L’economista e il povero. Dialogo sulla ricchezza, in riva al mare di Lilibeo - 3° parte


Riassunto delle parti precedenti

La scena si svolge al Capo Boeo. Un celebre politico e professore di economia, di passaggio a Marsala, incontra un povero pensionato e tra i due s’intreccia un dialogo. Il povero narra la storia di un periodo travagliato della sua vita. Racconta che un tempo egli aveva un lavoro prestigioso e molto ben pagato, una moglie bellissima e una stupenda casa. Eppure non era felice. Ma un giorno all’improvviso tutto cambiò. In poco tempo perse tutto: moglie, lavoro, casa. Povero e solo, rischiò di cadere nella disperazione. Poi, una mattina, dialogando con se stesso davanti a uno specchio, cominciò a guarire nell’anima, comprendendo che la vera ricchezza si trova al di là dello specchio in cui ci appaiono le realtà materiali della vita. Questo racconto però non convince l’economista, il quale chiede: «Cosa significa andare oltre lo specchio? Forse volete condurmi nel mondo delle favole, come nella storia di Alice nel paese delle meraviglie? Ora davvero non vi seguo più».

 

Parte 3 – L’isola sacra

Il povero sorrise ancora, e sospirò di gioia rivolgendo lo sguardo all’isola di Marettimo, e al sole che ormai, nel suo moto calante, s’avvicinava sempre più alla cresta del suo monte di granito. E all’acuta osservazione dell’economista rispose: «Vedete quell’isola laggiù? Gli antichi greci la chiamavano Hiera, la Sacra. Mi giudichereste pazzo se vi dicessi che essa rappresenta tutto, per me? E ancora più pazzo, se affermassi che questo tutto, in fondo, non è niente? Essa è la mia ricchezza, è il tutto e il niente. È l’immagine del mistero che dà senso a ogni cosa svelandone il non senso. Ma non vi allarmate, non sto giocando con le parole: sono le parole che si prendono gioco di noi! Non lo trovate divertente? Sapete, nel Corano c’è scritto che la nostra vita mortale non è altro che scherzo e gioco: per questo il riso fa così bene al cuore, quando si accende spontaneo dinanzi allo spettacolo farsesco della stupidità e delle vanità umane… Ma ora vi dirò come la incontrai, come conobbi Hiera dopo la mattina in cui gridai davanti a quello specchio».

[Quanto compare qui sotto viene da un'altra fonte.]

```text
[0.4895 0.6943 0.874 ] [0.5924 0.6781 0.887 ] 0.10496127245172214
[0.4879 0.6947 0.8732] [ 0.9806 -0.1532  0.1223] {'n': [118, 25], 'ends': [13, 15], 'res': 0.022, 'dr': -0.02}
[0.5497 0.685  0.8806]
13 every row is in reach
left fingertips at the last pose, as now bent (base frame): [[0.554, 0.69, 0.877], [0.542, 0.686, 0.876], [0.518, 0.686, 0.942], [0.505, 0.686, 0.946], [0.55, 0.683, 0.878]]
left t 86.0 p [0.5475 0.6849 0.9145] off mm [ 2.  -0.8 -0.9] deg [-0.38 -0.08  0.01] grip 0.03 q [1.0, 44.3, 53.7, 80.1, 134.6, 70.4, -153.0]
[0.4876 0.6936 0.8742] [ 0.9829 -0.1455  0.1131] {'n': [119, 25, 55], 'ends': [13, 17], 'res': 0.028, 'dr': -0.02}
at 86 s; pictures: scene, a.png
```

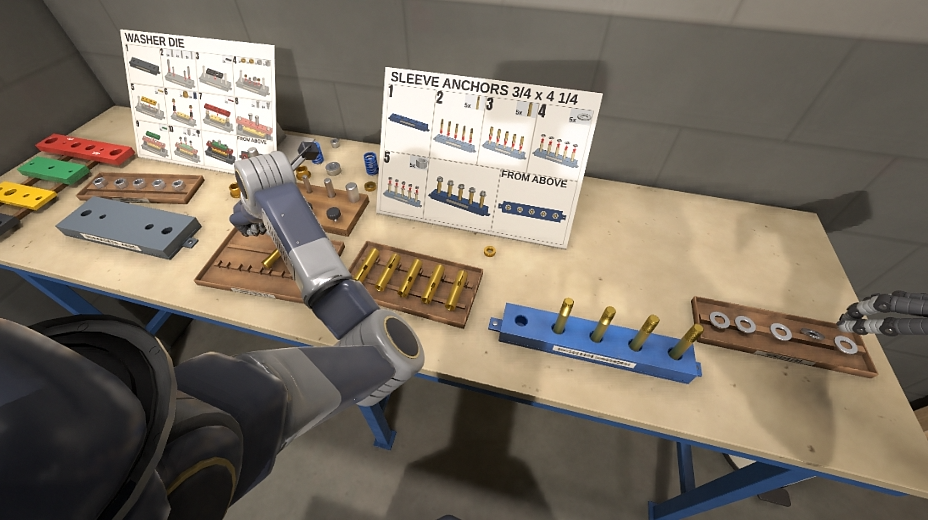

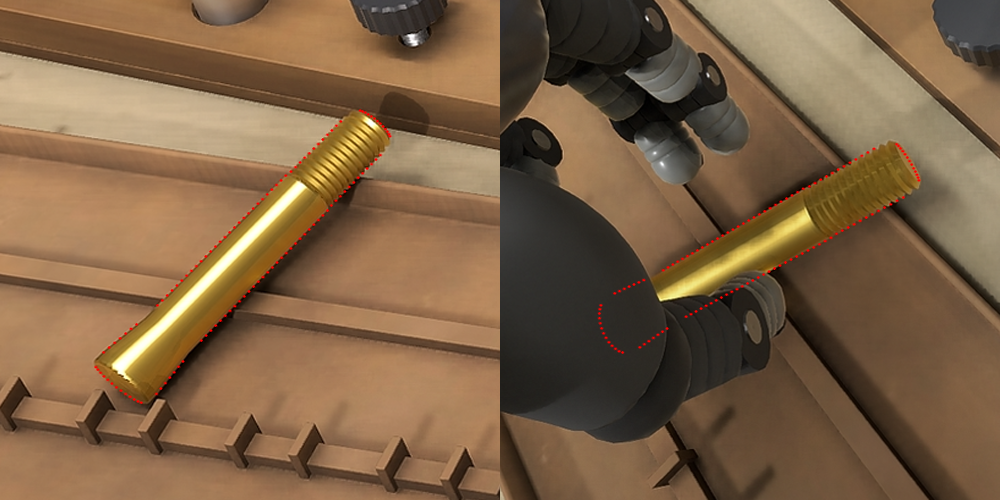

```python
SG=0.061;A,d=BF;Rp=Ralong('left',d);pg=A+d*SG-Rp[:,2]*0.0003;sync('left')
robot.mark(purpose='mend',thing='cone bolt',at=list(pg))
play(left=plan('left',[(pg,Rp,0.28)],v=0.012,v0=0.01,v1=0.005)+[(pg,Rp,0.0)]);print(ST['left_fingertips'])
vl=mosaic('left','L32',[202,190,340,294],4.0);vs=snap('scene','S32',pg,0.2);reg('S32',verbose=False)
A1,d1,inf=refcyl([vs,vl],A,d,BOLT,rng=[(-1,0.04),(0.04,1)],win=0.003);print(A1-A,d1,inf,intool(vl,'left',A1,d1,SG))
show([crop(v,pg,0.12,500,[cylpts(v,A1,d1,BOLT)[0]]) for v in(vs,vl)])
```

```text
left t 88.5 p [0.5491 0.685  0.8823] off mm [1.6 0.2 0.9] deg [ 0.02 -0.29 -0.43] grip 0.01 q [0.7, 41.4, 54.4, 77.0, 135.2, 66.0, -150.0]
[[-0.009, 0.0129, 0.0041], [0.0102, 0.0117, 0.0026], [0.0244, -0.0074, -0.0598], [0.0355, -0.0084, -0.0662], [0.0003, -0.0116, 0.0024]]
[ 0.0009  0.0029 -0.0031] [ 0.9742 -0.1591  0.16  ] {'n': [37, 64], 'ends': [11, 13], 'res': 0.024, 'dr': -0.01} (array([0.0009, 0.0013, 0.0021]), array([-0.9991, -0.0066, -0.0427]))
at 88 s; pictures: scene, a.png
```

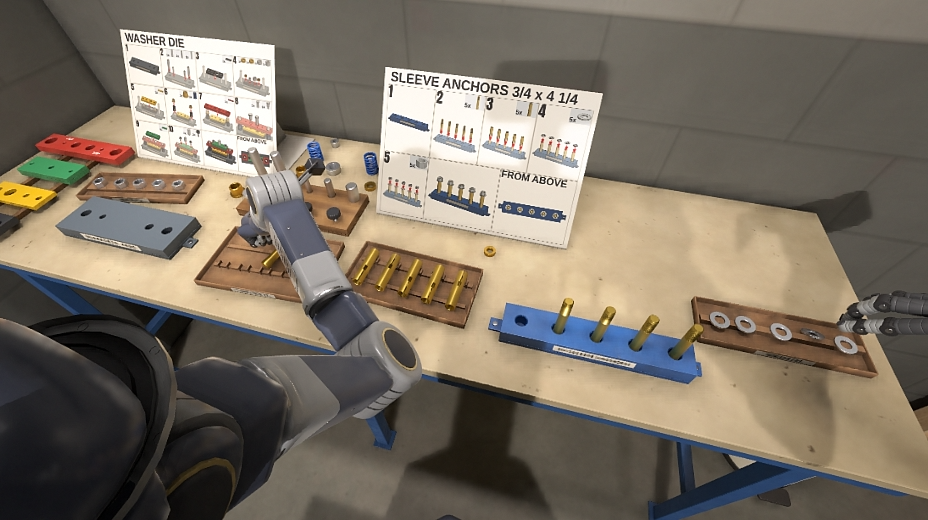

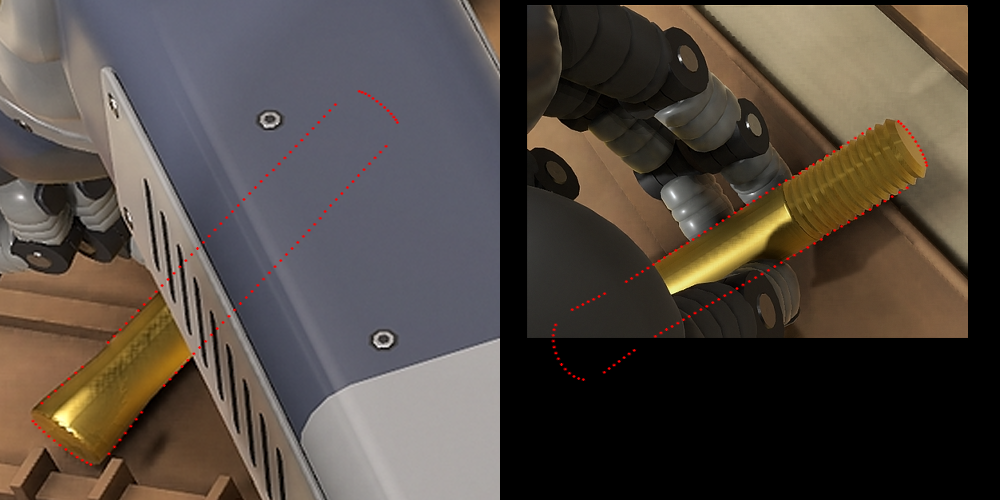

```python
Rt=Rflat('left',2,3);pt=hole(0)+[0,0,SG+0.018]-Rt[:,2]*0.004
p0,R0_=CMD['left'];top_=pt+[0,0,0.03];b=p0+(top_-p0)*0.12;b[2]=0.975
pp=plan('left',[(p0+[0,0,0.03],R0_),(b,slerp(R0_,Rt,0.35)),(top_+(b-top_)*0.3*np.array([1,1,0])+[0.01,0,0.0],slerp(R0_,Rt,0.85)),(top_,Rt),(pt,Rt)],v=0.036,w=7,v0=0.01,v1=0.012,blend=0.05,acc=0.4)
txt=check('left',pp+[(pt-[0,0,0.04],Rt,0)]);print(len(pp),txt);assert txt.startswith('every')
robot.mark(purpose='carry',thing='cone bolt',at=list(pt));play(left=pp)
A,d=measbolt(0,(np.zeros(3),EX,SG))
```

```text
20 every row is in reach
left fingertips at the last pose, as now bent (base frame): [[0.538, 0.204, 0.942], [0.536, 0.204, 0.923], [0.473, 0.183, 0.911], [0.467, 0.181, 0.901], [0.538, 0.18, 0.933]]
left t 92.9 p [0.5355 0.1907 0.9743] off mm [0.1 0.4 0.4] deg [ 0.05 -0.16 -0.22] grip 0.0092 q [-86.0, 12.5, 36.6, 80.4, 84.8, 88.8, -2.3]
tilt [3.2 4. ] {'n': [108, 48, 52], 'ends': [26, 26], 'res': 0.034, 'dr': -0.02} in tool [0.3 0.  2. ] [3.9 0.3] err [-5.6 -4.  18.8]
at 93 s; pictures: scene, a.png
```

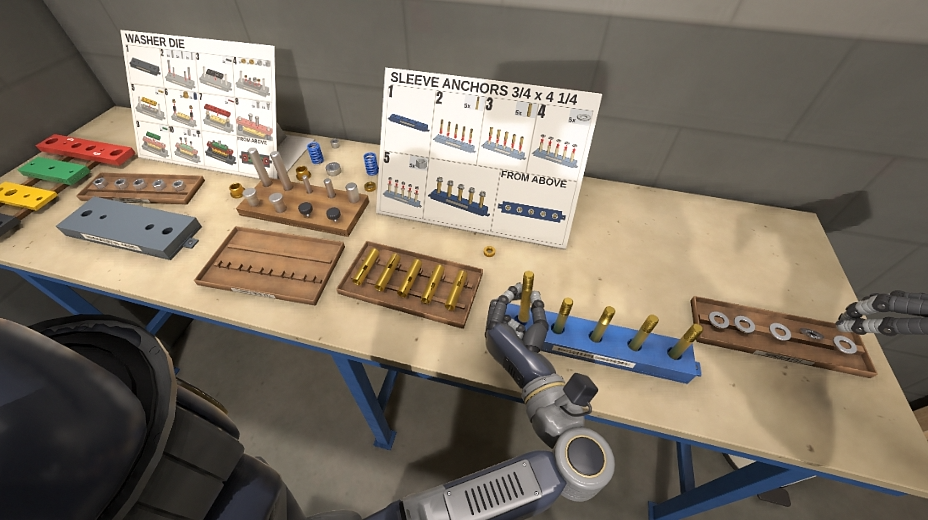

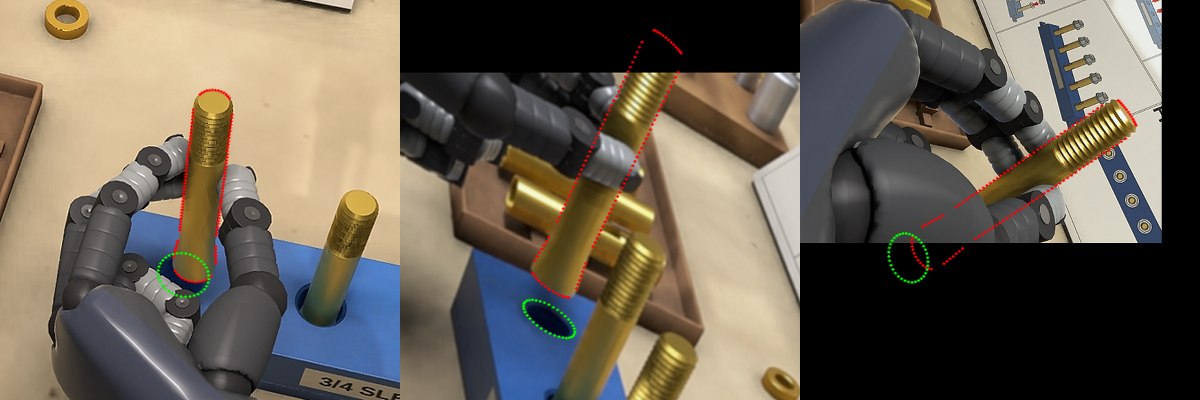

L’economista contemplò l’isola, senza dire una parola. Poi, fissando il suo sguardo negli occhi del povero, si pose le guance tra le mani come in un gesto di attesa e di angoscia. Con la forza imperiosa della sua anima razionale respingeva, in realtà, l’affiorare imprevisto di una lacrima dal ciglio dei suoi occhi di cristallo celeste.

«Si nasce piangendo, professore, tutti ben lo sappiamo. E delle lacrime mai nessuno dovrebbe vergognarsi, perché ogni goccia del nostro dolore è un gradino della scala di luce che ci fa salire tra le ali degli angeli. Ed io quel giorno piansi, ma di gioia. Uscii dalla casa dell’amico ed ebbi voglia di andare a meditare in un’antica chiesa che si trova lì vicino. A quell’ora il tempio era deserto, e nella penombra, di fronte all’altare, un grande messale aperto m’invitò alla lettura. Il segnalibro rosso era posato sul salmo che dice: “Chi semina nel pianto, raccoglierà nella gioia”. Fui scosso da un brivido profondo, nel pronunciare quelle parole. Voltai la pagina, e mi venne incontro una frase dell’apostolo Paolo: “Tutto posso in Colui che mi dà forza”; ma il testo latino diceva: “Omnia possum in Eo qui me confortat”. Il traduttore aveva reso dunque il verbo “confortat” con “mi dà forza”, e questo mi fece comprendere il significato vero del conforto: la fede non è medicina palliativa, non è dolce oppio che addormenta, morfina per malati terminali, ma è vino gagliardo che inebria, è forza sovrumana che risveglia, guarisce e rende la vita. A quella scoperta, una lacrima di commozione mi rigò il viso. Poi scesero su di me una calma e una serenità mai provate, e uscii dalla chiesa, lasciandomi guidare dai passi tra la folla e i rumori, verso il centro della città. E lungo la strada ricevetti la chiamata di un caro amico, che m’invitava a mettermi in contatto con una persona che aveva qualcosa di importante da dirmi. Telefonai subito a quella persona; mi propose un lavoro, e il giorno dopo ebbe inizio per me una nuova vita».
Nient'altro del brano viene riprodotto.